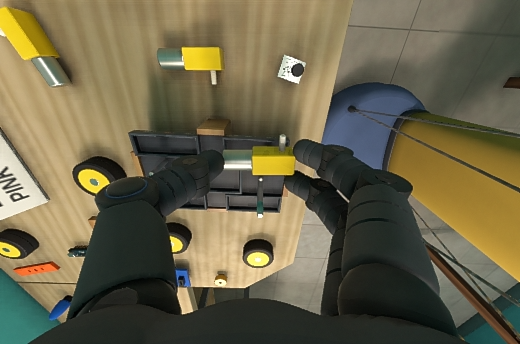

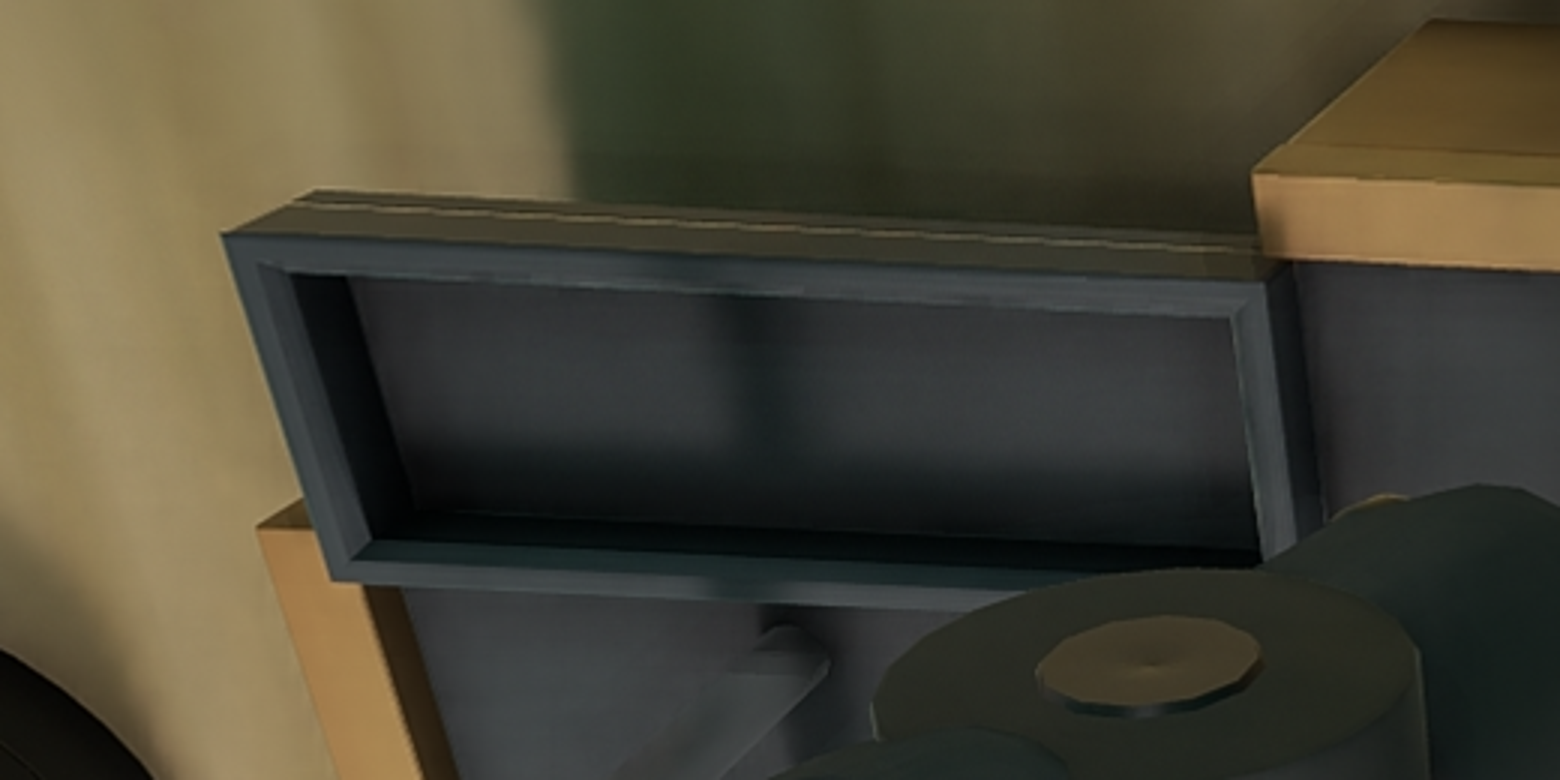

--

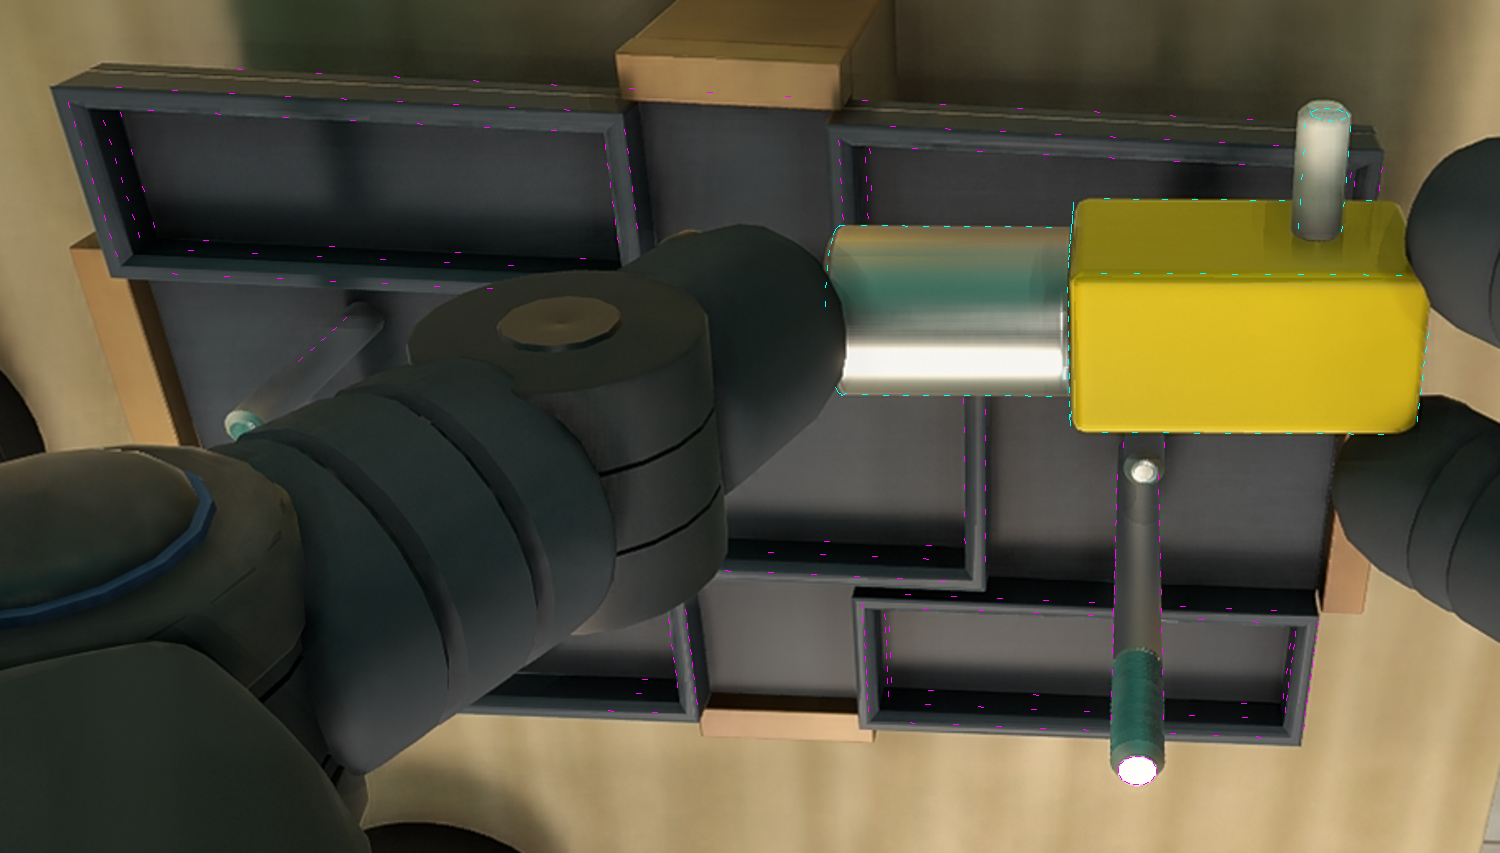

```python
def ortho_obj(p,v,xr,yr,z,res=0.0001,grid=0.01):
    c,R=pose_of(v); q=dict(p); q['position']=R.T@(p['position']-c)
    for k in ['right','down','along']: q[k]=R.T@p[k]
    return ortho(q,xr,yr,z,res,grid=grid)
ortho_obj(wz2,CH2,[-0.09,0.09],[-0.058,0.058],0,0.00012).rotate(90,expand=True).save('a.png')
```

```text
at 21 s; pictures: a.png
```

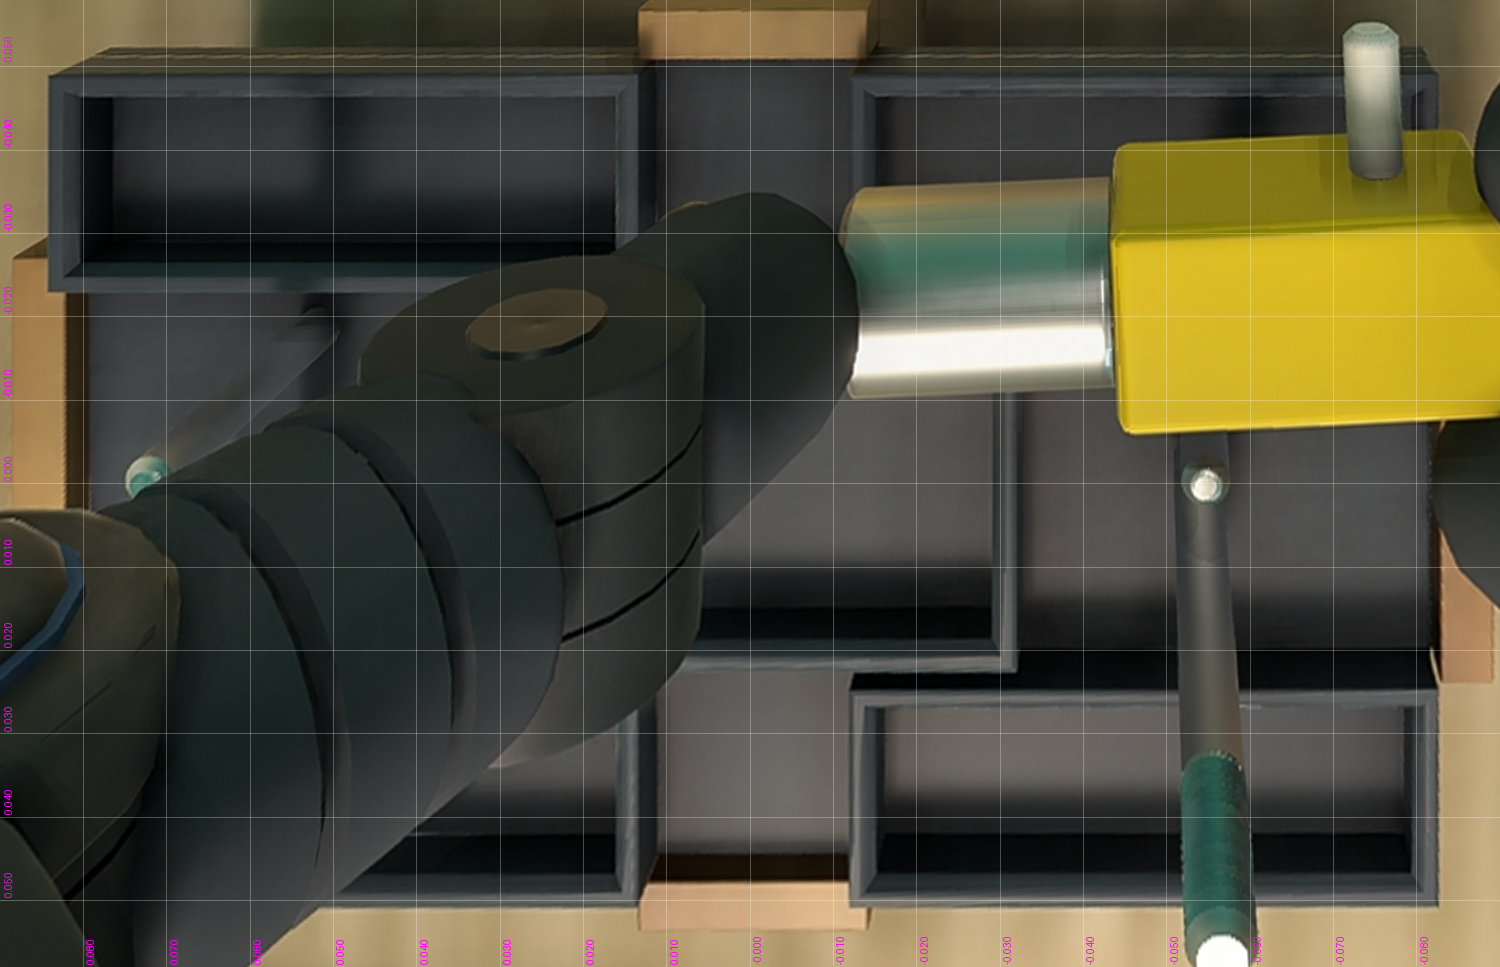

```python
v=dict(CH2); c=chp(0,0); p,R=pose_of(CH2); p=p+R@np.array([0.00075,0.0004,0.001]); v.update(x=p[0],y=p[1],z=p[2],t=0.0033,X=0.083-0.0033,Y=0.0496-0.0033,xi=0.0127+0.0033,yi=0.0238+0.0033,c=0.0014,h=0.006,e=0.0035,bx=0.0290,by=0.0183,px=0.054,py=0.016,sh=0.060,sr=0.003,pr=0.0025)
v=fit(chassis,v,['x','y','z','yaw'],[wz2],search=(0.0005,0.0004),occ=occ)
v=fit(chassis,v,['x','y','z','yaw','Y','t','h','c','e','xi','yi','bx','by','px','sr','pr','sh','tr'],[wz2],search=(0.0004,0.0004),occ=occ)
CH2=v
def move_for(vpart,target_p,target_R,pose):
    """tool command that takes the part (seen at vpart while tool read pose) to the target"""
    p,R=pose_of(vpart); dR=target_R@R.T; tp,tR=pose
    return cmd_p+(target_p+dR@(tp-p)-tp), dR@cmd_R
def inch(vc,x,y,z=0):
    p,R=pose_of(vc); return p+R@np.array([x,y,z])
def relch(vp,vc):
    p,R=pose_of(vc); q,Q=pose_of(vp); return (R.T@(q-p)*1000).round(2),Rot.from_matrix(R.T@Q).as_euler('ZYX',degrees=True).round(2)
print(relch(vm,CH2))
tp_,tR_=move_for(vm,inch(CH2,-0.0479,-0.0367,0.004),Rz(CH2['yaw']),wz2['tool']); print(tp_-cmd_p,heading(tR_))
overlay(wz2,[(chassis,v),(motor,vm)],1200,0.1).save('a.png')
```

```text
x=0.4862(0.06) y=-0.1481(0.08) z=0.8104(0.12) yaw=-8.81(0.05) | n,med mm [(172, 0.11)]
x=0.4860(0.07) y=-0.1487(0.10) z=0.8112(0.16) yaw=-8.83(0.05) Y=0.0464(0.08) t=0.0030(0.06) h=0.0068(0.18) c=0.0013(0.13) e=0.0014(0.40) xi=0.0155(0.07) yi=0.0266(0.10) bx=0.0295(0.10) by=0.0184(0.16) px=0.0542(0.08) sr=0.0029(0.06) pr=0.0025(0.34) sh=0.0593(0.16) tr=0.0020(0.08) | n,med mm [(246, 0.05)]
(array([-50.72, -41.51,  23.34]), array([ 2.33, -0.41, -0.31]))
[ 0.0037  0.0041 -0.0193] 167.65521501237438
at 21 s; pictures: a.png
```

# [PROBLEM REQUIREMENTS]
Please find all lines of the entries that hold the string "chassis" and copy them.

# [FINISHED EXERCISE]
v=fit(chassis,v,['x','y','z','yaw'],[wz2],search=(0.0005,0.0004),occ=occ)
v=fit(chassis,v,['x','y','z','yaw','Y','t','h','c','e','xi','yi','bx','by','px','sr','pr','sh','tr'],[wz2],search=(0.0004,0.0004),occ=occ)
overlay(wz2,[(chassis,v),(motor,vm)],1200,0.1).save('a.png')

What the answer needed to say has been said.